Americans were once defined by the color of their skin. We transcended that. Now we are surrendering that progress.


History provides uncomfortable answers about where such politics lead. The destination of deliberate cruelty is always the same: the erosion of democratic institutions, the silencing of dissent, the acceptance of increasingly extreme measures against increasingly broad categories of "others."


The cruelest policies rarely announce themselves as cruelty. They arrive disguised as necessity, as security, as common sense. By the time their true nature becomes undeniable, the capacity for moral outrage has often been exhausted, replaced by resignation or complicity.


The Personal Becomes Political


In my neighborhood in Boise, a woman walks her dog past a homeless encampment each morning. Some days she averts her eyes; some days she calls the police; some days she brings bottles of water. I do not know if any response feels adequate to her. I suspect none does. This is the microcosm of our larger political paralysis—the daily negotiation between compassion and fear, between responsibility and self-preservation.


Our politics has always been personal. What has changed is how cruelty itself has been elevated from regrettable byproduct to central feature.


I recently overheard a man at a café say of a proposed policy that would remove healthcare from vulnerable populations: "Sometimes you have to be cruel to be kind." The statement struck me not for its callousness but for its perfect encapsulation of how cruelty becomes rationalized—transformed from moral failure into moral imperative.


The Fraying Covenant


What we call civilization is, at its core, a covenant against certain forms of cruelty. It represents our collective agreement that some actions remain beyond acceptability, regardless of potential benefit or expediency.


When a society begins to normalize cruelty—when it begins to accept as routine what should inspire horror—that covenant frays. What follows is not merely political transformation but moral disintegration.


I think often of Hannah Arendt's observation about the "banality of evil"—how atrocity emerges not primarily from monstrous individuals but from systems that normalize and bureaucratize cruelty, that transform moral questions into administrative ones.

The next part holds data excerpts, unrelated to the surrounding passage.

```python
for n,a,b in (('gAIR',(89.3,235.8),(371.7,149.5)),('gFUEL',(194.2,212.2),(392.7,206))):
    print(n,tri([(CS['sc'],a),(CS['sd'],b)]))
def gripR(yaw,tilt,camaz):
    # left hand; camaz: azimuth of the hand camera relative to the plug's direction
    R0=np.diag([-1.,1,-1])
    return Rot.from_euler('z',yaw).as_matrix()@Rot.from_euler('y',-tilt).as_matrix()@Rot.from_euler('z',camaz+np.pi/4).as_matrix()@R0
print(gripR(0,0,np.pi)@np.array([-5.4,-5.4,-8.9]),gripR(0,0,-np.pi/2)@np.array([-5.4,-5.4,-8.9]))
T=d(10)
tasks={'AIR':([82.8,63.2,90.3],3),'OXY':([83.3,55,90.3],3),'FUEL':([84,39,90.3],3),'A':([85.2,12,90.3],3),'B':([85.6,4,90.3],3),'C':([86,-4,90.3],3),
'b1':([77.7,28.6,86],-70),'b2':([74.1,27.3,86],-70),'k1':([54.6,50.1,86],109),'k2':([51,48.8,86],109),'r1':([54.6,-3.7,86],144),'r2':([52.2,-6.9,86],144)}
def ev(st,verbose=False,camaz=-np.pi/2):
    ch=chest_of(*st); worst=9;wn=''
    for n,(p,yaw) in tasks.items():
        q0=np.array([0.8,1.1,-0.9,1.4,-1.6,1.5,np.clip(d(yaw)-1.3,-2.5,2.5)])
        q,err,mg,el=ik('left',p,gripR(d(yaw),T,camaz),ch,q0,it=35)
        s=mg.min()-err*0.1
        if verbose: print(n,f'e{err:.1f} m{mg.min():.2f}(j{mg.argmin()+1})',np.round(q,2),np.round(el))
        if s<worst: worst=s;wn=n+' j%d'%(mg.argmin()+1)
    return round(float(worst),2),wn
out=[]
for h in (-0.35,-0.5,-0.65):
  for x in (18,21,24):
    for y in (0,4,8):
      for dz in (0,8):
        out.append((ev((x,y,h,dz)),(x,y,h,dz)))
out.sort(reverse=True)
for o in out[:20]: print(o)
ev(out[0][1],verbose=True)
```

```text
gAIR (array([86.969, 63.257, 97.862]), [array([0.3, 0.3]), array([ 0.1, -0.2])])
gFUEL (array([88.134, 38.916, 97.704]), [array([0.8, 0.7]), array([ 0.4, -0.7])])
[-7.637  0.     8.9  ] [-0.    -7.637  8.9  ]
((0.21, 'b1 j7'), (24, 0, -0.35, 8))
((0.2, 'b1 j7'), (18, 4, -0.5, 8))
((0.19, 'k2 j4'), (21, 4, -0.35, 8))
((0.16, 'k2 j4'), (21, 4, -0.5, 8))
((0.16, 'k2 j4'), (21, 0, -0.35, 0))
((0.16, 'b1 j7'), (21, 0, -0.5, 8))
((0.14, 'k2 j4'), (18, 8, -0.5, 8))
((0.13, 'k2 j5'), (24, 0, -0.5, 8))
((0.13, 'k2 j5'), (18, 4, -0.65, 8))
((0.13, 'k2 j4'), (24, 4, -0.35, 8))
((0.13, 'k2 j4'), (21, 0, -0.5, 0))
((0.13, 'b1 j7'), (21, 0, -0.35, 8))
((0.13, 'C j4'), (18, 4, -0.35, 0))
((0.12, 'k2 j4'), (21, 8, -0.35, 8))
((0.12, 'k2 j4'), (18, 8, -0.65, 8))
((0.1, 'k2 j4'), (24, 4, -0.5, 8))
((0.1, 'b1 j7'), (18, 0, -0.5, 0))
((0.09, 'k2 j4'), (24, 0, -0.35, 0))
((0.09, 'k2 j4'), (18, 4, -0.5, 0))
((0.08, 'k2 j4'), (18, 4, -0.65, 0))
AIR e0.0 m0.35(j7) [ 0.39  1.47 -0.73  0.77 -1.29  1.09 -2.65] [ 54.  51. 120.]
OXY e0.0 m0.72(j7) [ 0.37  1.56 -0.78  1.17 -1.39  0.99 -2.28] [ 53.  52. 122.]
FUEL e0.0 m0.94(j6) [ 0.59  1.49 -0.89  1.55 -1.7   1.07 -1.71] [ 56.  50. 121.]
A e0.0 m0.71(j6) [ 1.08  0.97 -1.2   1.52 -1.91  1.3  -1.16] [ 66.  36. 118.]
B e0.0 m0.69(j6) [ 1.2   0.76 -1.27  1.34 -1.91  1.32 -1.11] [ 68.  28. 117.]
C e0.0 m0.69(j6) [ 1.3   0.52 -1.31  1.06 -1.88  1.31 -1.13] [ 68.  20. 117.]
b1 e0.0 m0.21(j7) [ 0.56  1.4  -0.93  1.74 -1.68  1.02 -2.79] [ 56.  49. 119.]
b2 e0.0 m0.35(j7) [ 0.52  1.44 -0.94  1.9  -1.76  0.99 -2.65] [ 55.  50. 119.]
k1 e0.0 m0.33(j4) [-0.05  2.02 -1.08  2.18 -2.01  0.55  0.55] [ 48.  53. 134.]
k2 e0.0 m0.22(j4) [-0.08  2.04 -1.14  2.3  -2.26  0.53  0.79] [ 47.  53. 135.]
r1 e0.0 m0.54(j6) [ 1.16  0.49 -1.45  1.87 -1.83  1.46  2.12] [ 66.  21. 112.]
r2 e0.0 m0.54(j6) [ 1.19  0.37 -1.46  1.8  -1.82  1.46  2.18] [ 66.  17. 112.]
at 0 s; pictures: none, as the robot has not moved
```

What makes our current moment particularly disorienting is the simultaneous bureaucratization and spectacularization of cruelty. Suffering becomes both administrative routine and public entertainment.


Where We Go From Here


I have no prescription to offer. That is not the writer's job. But I can observe that throughout American history, periods of political cruelty have eventually provoked their own antibodies—movements insisting on recognition of common humanity, on the expansion rather than contraction of compassion.


What distinguishes democratic resilience from democratic collapse is not the absence of cruelty in politics—cruelty exists in all political systems—but rather how a society responds when cruelty is elevated to governing philosophy.


Do we accommodate ourselves to it, finding increasingly elaborate justifications? Do we become numb, turning away from what we cannot bear to witness? Or do we insist, against considerable pressure, that cruelty remains beyond normalization, beyond acceptance?


These are not abstract questions. They are the questions that define our particular historical moment.


The stories we recite become our survival mechanisms, our means of processing the unbearable. But some stories serve life better than others. The stories we tell about necessary cruelty, about deserving and undeserving victims, about the expendability of certain lives—these are stories that diminish rather than enhance our collective existence.


Perhaps the most American story we could tell ourselves now is one in which cruelty is neither inevitable nor necessary—in which we recognize that the true measure of our politics is not how effectively we punish our enemies but how faithfully we honor our obligations to one another's humanity.


That would be a different story than the one we are currently telling.


But the capacity to tell different stories remains, for now, still within our power.